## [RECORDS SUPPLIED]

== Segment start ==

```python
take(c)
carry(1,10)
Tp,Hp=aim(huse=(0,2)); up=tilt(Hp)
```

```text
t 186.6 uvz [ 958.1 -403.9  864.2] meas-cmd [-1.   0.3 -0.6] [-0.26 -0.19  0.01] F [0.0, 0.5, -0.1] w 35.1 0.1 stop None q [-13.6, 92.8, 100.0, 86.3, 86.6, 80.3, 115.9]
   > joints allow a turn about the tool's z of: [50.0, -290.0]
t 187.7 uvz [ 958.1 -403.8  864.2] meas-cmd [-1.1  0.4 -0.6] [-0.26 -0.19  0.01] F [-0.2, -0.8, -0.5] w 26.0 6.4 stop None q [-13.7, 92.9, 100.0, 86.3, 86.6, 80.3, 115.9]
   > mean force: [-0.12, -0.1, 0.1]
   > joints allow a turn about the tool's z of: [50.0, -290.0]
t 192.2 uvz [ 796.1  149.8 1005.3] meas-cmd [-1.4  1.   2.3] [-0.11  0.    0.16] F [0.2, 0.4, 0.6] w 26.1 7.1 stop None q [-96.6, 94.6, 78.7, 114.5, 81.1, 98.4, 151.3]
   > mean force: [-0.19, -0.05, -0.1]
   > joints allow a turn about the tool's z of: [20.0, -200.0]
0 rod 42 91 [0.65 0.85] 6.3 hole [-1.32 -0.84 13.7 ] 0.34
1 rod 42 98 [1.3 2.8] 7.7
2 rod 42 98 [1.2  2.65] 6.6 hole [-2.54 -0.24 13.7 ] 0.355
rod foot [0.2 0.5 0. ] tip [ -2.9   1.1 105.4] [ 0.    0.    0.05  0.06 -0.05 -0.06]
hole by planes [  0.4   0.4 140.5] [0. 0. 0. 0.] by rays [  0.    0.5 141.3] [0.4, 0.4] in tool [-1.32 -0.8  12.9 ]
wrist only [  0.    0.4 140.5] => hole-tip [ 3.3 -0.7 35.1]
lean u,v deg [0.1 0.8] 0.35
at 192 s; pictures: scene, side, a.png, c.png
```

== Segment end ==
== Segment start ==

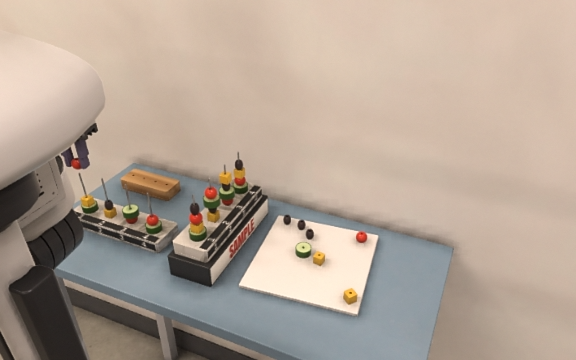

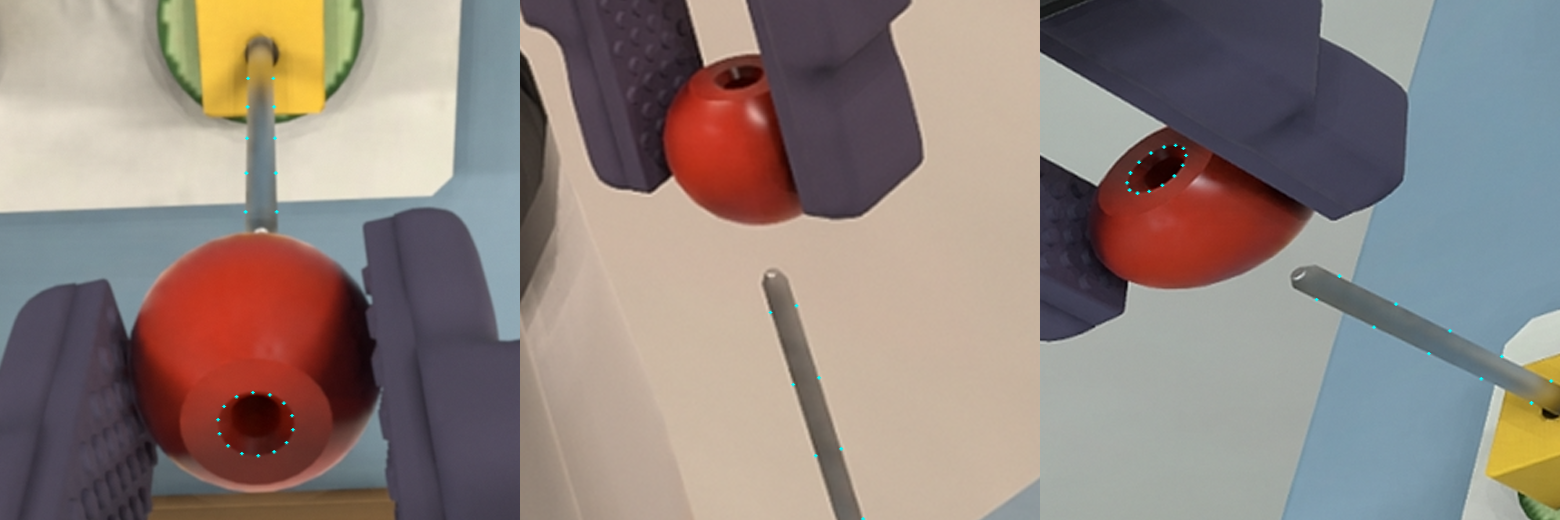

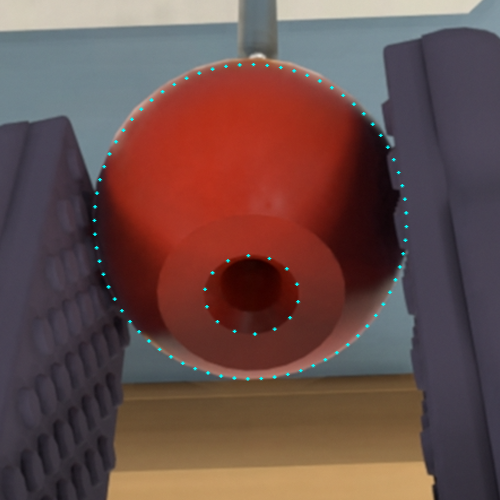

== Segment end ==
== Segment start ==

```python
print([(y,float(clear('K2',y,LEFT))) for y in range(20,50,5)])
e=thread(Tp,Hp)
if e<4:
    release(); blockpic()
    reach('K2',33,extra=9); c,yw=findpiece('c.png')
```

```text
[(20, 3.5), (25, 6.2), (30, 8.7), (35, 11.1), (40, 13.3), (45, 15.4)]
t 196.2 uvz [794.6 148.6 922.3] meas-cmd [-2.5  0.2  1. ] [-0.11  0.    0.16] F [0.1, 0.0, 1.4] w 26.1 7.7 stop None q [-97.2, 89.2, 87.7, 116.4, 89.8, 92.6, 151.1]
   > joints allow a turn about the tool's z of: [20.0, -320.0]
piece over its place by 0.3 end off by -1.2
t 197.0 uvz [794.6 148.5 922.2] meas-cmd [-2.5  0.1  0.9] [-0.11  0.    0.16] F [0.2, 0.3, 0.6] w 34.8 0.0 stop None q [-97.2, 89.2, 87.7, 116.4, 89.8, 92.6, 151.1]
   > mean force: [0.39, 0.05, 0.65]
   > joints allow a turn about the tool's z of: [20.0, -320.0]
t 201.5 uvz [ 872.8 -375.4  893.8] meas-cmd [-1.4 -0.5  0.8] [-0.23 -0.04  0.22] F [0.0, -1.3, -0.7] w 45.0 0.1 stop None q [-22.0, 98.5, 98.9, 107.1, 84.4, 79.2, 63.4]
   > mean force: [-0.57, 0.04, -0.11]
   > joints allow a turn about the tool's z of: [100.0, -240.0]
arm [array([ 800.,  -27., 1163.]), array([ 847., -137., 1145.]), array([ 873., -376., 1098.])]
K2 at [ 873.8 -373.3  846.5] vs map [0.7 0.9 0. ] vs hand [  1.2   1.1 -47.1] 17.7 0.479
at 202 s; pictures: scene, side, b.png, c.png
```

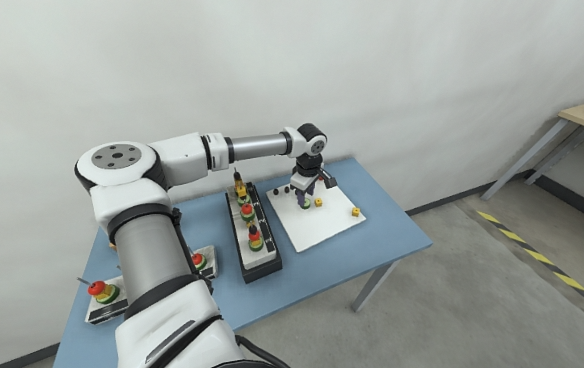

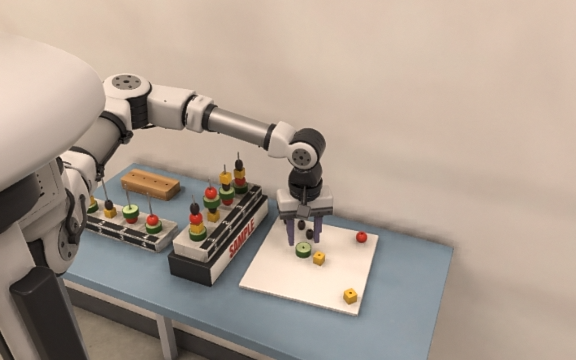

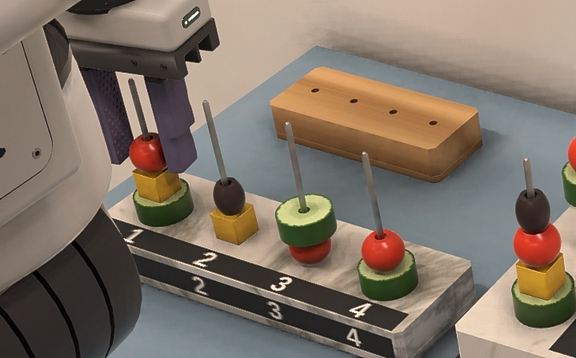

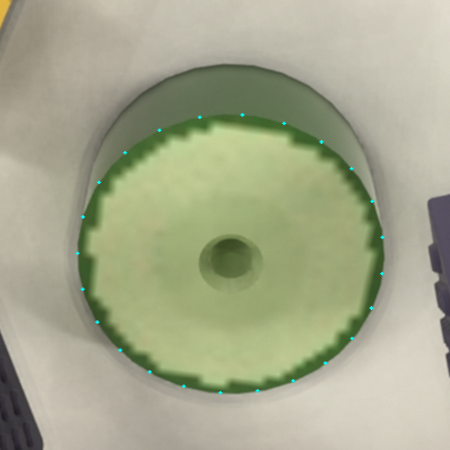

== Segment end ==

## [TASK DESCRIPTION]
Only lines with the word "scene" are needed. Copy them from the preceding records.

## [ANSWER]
at 192 s; pictures: scene, side, a.png, c.png
at 202 s; pictures: scene, side, b.png, c.png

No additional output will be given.